Anche la citazione dei Siculi nell’omerica Odissea fa riferimento a Siculi balcanici e non a quelli insediatisi in Sicilia nell’ambito spazio-temporale ‘’post-thapsiano’’, ossia a partire dalla prima metà del XIII sec. a.C., allorquando gli Achei, una volta giunti i Siculi in massa in Sicilia orientale dalla penisola tra il 1270 ed il 1250 a.C. (facies di Pantalica I Nord), smisero bruscamente di attraccare lungo le coste Sud-orientali e di avere scambi commerciali con i Sicani. Da quel momento, infatti, i Sicani cominciarono a migrare verso il versante occidentale isolano, stabilendosi oltre il fiume Himera, l’odierno Salso, lasciando tutto il versante orientale ai bellicosissimi Siculi (gli Achei cambiarono pertanto le loro rotte, raggiungendo altre coste della Sicilia, come quella della ben nota Kamikos, reggia del re sicano Kokalos).

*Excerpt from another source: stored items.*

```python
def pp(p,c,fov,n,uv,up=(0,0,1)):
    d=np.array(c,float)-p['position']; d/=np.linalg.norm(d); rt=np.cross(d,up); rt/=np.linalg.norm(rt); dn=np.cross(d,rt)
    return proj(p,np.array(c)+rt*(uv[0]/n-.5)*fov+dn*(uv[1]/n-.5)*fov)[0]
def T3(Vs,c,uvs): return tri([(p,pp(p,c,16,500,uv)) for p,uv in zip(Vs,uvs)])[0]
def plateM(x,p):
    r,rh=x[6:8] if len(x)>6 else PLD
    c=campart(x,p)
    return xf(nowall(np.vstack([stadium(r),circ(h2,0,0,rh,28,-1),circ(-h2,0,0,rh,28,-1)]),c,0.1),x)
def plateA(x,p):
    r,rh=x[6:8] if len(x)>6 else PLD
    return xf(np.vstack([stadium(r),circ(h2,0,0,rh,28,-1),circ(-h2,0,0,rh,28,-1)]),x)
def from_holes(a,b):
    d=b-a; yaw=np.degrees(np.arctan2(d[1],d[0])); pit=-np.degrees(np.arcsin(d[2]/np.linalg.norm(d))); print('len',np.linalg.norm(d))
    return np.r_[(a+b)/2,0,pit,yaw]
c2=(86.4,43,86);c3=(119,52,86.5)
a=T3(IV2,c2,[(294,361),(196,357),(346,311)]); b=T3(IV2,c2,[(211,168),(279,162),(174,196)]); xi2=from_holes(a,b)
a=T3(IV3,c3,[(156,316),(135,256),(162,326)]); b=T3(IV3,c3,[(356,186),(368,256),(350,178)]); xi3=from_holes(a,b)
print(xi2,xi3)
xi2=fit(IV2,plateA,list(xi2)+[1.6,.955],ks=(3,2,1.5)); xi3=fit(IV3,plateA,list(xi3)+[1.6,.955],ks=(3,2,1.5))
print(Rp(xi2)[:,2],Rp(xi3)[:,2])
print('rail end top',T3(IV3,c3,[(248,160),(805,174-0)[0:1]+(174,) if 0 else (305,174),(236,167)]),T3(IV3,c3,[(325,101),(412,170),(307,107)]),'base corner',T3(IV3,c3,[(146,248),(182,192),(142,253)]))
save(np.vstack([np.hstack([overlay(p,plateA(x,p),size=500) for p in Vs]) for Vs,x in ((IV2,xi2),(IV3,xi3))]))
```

Nel libro XX dell’Odissea (vv. 382-383) si legge: … τοὺς ξείνους ἐν νηῒ πολυκλήϊδι βαλόντες / ἐς Σικελοὺς πέμψωμεν, ὅθεν κὲ τοι ἄξιον ἄλφοι. ‘’…gettiamo gli stranieri sulla nave piena di scalmi/e li spediremo ai Siculi, da cui trarresti adeguado guadagno’’. Questo è quanto uno dei Proci (‘’pretendenti’’) grida a Telemaco affinché spedisse l’indovino Teoclimeno assieme a quel cencioso mendicante, che poi era se non Ulisse sotto mentite spoglie, dopo aver predetto le sciagure che si sarebbero abbattute sugli stessi Proci.

Nello stesso tessuto narrativo compare anche la vecchia serva di Laerte, l’anziano padre di Ulisse, citata con il nome Σικελή (libro XXIV, vv. 211, 366 e 389). Ed infatti trattasi né di praenomen né di nomen, ma soltanto di epiclesi avente funzione di qualificare la provenienza dell’anziana donna, proprio come nel caso del re Siculo giunto alla corte di Pandosia nella terra degli Enotri ed accolto dal re Morgete. Così come il re Σικελός era tale per essere il ”re dei Siculi”, o meglio il ”primo tra i Siculi”, l’anziana Σικελή era tale per essere un’appartenente all’ethnos dei Siculi. L’Odissea non argomenta sull’ubicazione di questi Siculi, né sull’esatta provenienza dell’anziana donna.

Dopo la distruzione di Ilio / Troia, nel 1184-3 a.C., i Siculi avevano già effettuato la prima migrazione dalla penisola italiana alla Sicilia, e vi erano ancora altri Siculi nella stessa penisola, così come vi erano altri Siculi nella penisola balcanica e proprio molto vicino ad Itaca. I Siculi balcanici erano dunque molto più vicini e noti agli Itacesi ed ai Proci rispetto ai Siculi presenti in Sicilia e nella penisola italiana. Non a caso, gli idronimi della Sicilia orientale citati nel poema sono proprio quelli ‘’vecchi’’, quelli sicani (con forma radicale alb– ‘’puro / bianco’’ e per estensione semantica ‘’fiume’’), e non quelli ‘’nuovi’’, ovvero quelli siculi (con forma radicale assu– / assy– / assi– ‘’origine / bocca / fonte’’ e per estensione ‘’sivinità’’ e ‘’fiume’’), e la stessa area isolana è Sikanìa, non Sikelìa.